HONOLULU (HawaiiNewsNow) – COVID cases are rising once again, but there are no government mandates on the horizon, even as more and more gatherings are happening toward the summer months.
“We’re not instituting any more measures,” said Amanda Johnson, general manager of Blue Note Hawaii. “It really is up to people if they want to wear a mask while they’re here. We understand.”
Blue Note Hawaii reopened in November of last year with performers behind plexiglass shields and with limited capacity. Those restrictions are gone, and masks are no longer required to attend an event or work there.
That’s not changing, even as COVID hospitalizations are also rising.
“If we get up to 100 patients in hospitals, that will start to cause us some concern,” Hilton Raethel, the head of the Hawaii Healthcare Association, said six days ago.
We’re getting very close.
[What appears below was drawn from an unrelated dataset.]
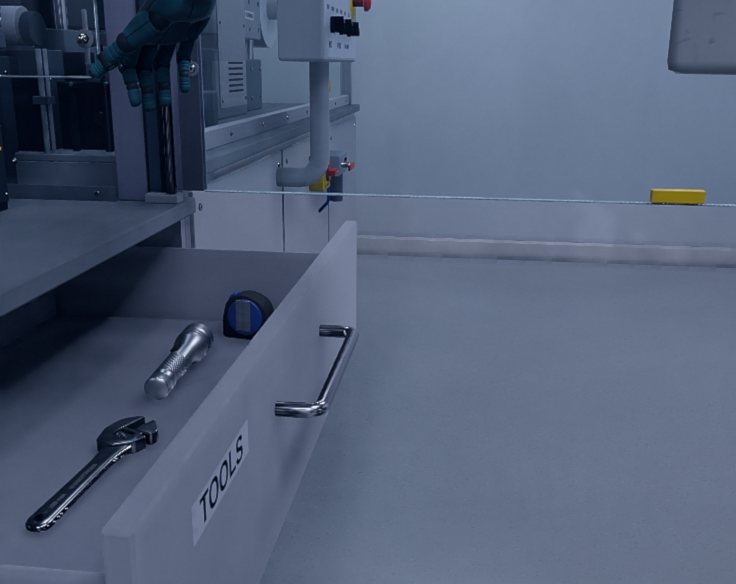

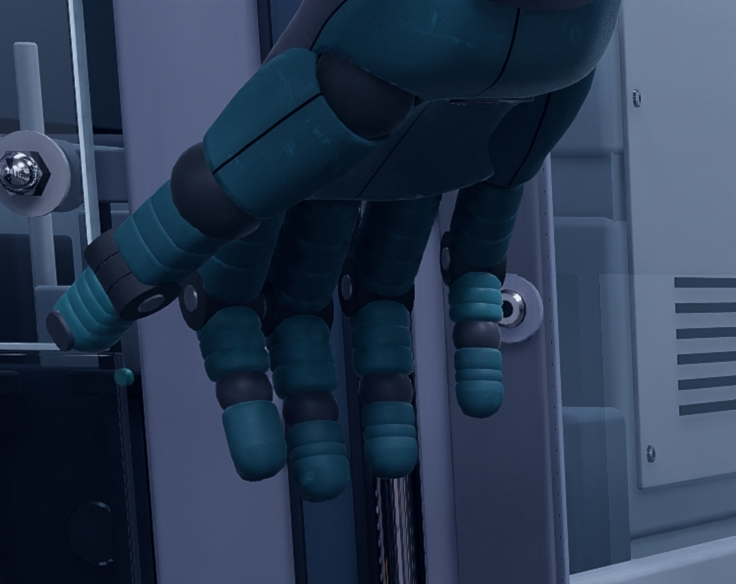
The association says hospitalizations due to COVID jumped from 68 last week Friday, to 93 on Monday. There were 91 hospitalizations on Wednesday.
Being vaccinated twice isn’t enough.
“With the new variants that we’re seeing, if you’ve only had two shots, you are at risk upwards of 70% of being hospitalized, and you could have very severe consequences,” said Dr. Scott Miscovich of Premier Medical Group.
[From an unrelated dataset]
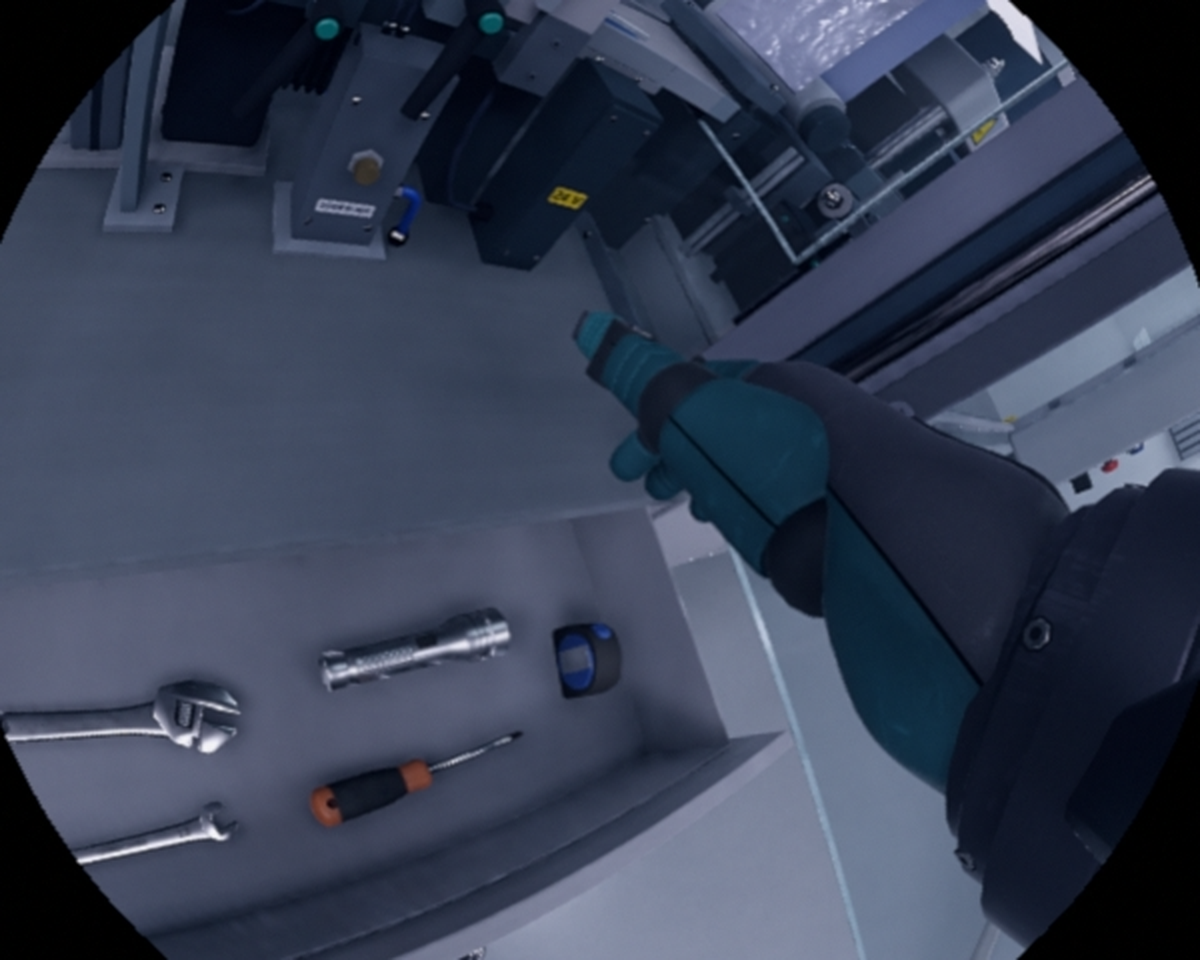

High school graduations are also around the corner, and the Department of Education is leaving most of the decision-making up to each school.
“Schools have a flexibility to determine event specific details to maintain the health and safety of all attendees,” said Interim School Superintendent Keith Hayashi.
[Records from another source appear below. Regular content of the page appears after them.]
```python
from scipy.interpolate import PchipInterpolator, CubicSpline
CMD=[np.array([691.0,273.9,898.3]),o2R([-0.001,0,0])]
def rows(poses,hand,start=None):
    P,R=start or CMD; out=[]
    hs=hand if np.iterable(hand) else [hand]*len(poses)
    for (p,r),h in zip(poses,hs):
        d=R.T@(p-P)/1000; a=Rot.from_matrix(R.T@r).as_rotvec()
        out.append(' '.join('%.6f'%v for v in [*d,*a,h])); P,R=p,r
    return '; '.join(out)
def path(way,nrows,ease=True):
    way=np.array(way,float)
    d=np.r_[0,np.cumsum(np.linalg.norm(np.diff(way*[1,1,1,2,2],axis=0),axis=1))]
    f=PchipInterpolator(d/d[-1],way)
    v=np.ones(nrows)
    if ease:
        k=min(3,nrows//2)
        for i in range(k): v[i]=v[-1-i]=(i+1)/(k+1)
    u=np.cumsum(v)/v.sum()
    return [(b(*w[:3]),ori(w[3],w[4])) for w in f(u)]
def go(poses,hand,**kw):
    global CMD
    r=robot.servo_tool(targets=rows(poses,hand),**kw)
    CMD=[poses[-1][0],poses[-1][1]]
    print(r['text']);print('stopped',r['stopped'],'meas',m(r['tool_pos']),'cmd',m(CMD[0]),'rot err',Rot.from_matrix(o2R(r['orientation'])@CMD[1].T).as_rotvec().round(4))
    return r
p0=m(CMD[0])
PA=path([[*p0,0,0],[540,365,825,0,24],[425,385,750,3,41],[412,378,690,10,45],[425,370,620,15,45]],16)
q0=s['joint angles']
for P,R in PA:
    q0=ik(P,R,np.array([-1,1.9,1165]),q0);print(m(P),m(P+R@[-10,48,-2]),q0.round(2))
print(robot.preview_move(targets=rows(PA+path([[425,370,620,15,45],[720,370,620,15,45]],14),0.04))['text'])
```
With no Aloha Stadium, Mililani High School’s seniors will have their commencement at the Stan Sheriff Center on the UH Manoa campus on Monday. Each graduate will be allowed eight guests.
Several other high schools that had used Aloha Stadium are also moving to the Stan Sheriff. And since its indoors, masks will be required by the DOE.
Another large gathering is planned Saturday morning, with a Christians United In Prayer event at the State Capitol. Organizers are expecting 500 people for the outdoor event, with no restrictions.
“Everything is by faith, so we just trust in God that everything that we do is by faith” said Event Coordinator Sandra Tilo Ulu.
Miscovich said it’s not just the gatherings. Those rising visitor numbers are also a factor in the latest surge, especially with masks optional on planes.
“The variants are coming here sooner, and the infectivity of different variants coming and spreading is sooner, likely because we’re such a melting pot with people coming from each direction,” he said.
Miscovich said he and other health experts believe the latest surge will last another six to eight weeks.